No presente texto, assiste-se a uma recriação do jogo infantil do Gato e do Rato, em que a Velha assume a função de Gato, perpetuando o movimento de perseguição do elemento mais fraco, representando-se, em jeito de fábula, um exemplo de um jogo de forças existente em determinada sociedade. A Velha afigura-se enquanto personagem dominadora, quer pelo uso de expressões verbais que evocam uma certa condição autoritária associada, neste contexto, a um ambiente militar, nomeadamente «em sentido / marchando / dizendo / ordenando», quer pelo uso de maiúscula no seu nome, conferindo-se-lhe, por este facto, uma identidade social, pois usamos as maiúsculas para designar nomes próprios; contrariamente à designação do rato que, por se encontrar grafada em minúsculas, associa-se a uma condição de anonimato. A subalternidade do rato exprime-se ainda pelo uso de expressões verbais que se opõem às da Velha, e que correspondem aos actos de obediência e de submissão: «calando / escondido / mirando / escutando / fazendo / fugindo». Atente-se na disposição sintática e à forma como a aposição verbal entre a Velha e o rato expressam dois movimentos distintos: a que ordena e o que obedece, a que fala e o que cala, a que persegue e o que foge, representando um contínuo jogo de poder.
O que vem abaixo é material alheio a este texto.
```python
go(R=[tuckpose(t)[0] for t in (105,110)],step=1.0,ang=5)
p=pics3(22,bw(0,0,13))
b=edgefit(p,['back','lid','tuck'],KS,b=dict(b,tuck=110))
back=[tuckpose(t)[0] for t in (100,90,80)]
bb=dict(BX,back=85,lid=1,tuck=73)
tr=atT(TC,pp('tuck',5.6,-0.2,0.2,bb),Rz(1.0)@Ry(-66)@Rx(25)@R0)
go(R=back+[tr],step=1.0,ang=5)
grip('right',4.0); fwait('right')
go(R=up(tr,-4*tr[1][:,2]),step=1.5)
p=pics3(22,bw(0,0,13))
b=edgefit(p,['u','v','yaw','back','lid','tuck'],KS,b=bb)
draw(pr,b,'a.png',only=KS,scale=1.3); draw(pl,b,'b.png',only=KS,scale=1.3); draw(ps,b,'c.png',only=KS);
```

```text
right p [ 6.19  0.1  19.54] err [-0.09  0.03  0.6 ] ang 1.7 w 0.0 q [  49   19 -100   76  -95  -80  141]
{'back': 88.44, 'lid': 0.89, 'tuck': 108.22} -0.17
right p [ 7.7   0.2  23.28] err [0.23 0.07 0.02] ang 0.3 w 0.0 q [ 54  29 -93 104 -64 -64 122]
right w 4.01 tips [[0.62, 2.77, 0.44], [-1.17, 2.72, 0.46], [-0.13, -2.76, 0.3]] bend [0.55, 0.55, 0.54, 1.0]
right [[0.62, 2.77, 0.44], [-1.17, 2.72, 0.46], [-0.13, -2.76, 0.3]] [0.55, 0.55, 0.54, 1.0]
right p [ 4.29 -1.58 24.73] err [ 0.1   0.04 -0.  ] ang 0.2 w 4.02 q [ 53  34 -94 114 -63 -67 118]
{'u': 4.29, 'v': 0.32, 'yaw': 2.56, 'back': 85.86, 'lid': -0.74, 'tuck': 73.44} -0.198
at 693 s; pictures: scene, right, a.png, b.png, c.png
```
No entanto, é o ato da fuga do rato o que desencadeia a peripécia, refletindo uma postura não conformista perante o poder dominante e impulsionando a criação de uma nova realidade, ato que Gilles Deleuze designa como «penetrar numa outra vida».26 Embora o jogo do gato e do rato se caracterize pelo constante movimento de fuga, transmite-se a ideia de que não se pode deixar de fugir, sob pena de se perder o jogo, existindo sempre uma possibilidade de inverter a situação ou de encontrar uma «nova linha de fuga».27 Deste modo, a circularidade permanente entre opressor e oprimido é interrompida, daí que este ato de evadir-se, que não consiste num ato de cobardia, mas antes num traçar de uma linha de fuga e o encontrar de uma saída alternativa, seja uma característica constante ao longo dos contos de Mário-Henrique.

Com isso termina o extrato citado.